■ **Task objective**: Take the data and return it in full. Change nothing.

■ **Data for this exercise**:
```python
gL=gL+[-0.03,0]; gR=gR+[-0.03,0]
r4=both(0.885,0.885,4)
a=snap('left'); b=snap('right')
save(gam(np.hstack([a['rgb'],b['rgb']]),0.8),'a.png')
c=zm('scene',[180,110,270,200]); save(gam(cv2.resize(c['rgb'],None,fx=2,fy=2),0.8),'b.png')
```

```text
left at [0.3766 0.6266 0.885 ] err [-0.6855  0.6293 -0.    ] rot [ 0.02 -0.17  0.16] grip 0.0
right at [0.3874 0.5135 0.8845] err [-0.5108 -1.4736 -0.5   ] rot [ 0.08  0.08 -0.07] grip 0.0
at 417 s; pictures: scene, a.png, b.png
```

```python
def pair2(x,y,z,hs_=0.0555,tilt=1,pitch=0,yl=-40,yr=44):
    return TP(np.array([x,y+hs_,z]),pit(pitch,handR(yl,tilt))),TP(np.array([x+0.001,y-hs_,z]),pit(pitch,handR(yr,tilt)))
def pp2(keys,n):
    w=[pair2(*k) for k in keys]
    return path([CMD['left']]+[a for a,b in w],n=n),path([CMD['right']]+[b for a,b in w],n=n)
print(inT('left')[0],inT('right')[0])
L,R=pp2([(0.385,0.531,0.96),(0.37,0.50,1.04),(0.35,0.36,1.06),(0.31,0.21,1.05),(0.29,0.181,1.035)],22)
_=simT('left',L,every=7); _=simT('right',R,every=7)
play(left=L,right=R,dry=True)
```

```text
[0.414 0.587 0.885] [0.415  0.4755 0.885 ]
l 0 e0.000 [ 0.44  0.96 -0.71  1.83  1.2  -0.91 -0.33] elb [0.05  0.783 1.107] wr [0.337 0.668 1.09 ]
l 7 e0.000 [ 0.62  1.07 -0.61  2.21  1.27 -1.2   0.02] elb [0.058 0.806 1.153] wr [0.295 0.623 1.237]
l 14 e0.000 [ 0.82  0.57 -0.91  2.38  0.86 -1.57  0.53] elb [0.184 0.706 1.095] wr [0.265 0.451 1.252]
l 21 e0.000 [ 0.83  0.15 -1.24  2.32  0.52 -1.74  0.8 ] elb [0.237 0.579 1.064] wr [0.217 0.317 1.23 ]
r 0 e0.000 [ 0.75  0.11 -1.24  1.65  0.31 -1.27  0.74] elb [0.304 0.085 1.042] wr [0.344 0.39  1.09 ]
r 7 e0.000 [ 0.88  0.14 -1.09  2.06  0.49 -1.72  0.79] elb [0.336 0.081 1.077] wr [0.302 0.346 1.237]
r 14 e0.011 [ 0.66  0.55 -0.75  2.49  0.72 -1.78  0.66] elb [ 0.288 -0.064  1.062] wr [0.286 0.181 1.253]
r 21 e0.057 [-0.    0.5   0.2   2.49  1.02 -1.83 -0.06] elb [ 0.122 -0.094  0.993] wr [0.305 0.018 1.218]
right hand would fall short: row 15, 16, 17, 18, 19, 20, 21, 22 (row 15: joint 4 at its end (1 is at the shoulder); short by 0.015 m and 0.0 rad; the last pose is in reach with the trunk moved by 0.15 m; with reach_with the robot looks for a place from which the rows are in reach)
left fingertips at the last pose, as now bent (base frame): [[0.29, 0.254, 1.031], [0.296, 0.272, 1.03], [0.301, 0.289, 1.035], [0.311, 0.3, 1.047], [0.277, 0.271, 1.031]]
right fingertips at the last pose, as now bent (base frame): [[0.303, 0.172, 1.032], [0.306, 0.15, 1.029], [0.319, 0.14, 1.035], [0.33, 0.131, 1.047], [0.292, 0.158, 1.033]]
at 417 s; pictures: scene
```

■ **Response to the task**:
```python
gL=gL+[-0.03,0]; gR=gR+[-0.03,0]
r4=both(0.885,0.885,4)
a=snap('left'); b=snap('right')
save(gam(np.hstack([a['rgb'],b['rgb']]),0.8),'a.png')
c=zm('scene',[180,110,270,200]); save(gam(cv2.resize(c['rgb'],None,fx=2,fy=2),0.8),'b.png')
```

```text
left at [0.3766 0.6266 0.885 ] err [-0.6855  0.6293 -0.    ] rot [ 0.02 -0.17  0.16] grip 0.0
right at [0.3874 0.5135 0.8845] err [-0.5108 -1.4736 -0.5   ] rot [ 0.08  0.08 -0.07] grip 0.0
at 417 s; pictures: scene, a.png, b.png
```

```python
def pair2(x,y,z,hs_=0.0555,tilt=1,pitch=0,yl=-40,yr=44):
    return TP(np.array([x,y+hs_,z]),pit(pitch,handR(yl,tilt))),TP(np.array([x+0.001,y-hs_,z]),pit(pitch,handR(yr,tilt)))
def pp2(keys,n):
    w=[pair2(*k) for k in keys]
    return path([CMD['left']]+[a for a,b in w],n=n),path([CMD['right']]+[b for a,b in w],n=n)
print(inT('left')[0],inT('right')[0])
L,R=pp2([(0.385,0.531,0.96),(0.37,0.50,1.04),(0.35,0.36,1.06),(0.31,0.21,1.05),(0.29,0.181,1.035)],22)
_=simT('left',L,every=7); _=simT('right',R,every=7)
play(left=L,right=R,dry=True)
```

```text
[0.414 0.587 0.885] [0.415  0.4755 0.885 ]
l 0 e0.000 [ 0.44  0.96 -0.71  1.83  1.2  -0.91 -0.33] elb [0.05  0.783 1.107] wr [0.337 0.668 1.09 ]
l 7 e0.000 [ 0.62  1.07 -0.61  2.21  1.27 -1.2   0.02] elb [0.058 0.806 1.153] wr [0.295 0.623 1.237]
l 14 e0.000 [ 0.82  0.57 -0.91  2.38  0.86 -1.57  0.53] elb [0.184 0.706 1.095] wr [0.265 0.451 1.252]
l 21 e0.000 [ 0.83  0.15 -1.24  2.32  0.52 -1.74  0.8 ] elb [0.237 0.579 1.064] wr [0.217 0.317 1.23 ]
r 0 e0.000 [ 0.75  0.11 -1.24  1.65  0.31 -1.27  0.74] elb [0.304 0.085 1.042] wr [0.344 0.39  1.09 ]
r 7 e0.000 [ 0.88  0.14 -1.09  2.06  0.49 -1.72  0.79] elb [0.336 0.081 1.077] wr [0.302 0.346 1.237]
r 14 e0.011 [ 0.66  0.55 -0.75  2.49  0.72 -1.78  0.66] elb [ 0.288 -0.064  1.062] wr [0.286 0.181 1.253]
r 21 e0.057 [-0.    0.5   0.2   2.49  1.02 -1.83 -0.06] elb [ 0.122 -0.094  0.993] wr [0.305 0.018 1.218]
right hand would fall short: row 15, 16, 17, 18, 19, 20, 21, 22 (row 15: joint 4 at its end (1 is at the shoulder); short by 0.015 m and 0.0 rad; the last pose is in reach with the trunk moved by 0.15 m; with reach_with the robot looks for a place from which the rows are in reach)
left fingertips at the last pose, as now bent (base frame): [[0.29, 0.254, 1.031], [0.296, 0.272, 1.03], [0.301, 0.289, 1.035], [0.311, 0.3, 1.047], [0.277, 0.271, 1.031]]
right fingertips at the last pose, as now bent (base frame): [[0.303, 0.172, 1.032], [0.306, 0.15, 1.029], [0.319, 0.14, 1.035], [0.33, 0.131, 1.047], [0.292, 0.158, 1.033]]
at 417 s; pictures: scene
```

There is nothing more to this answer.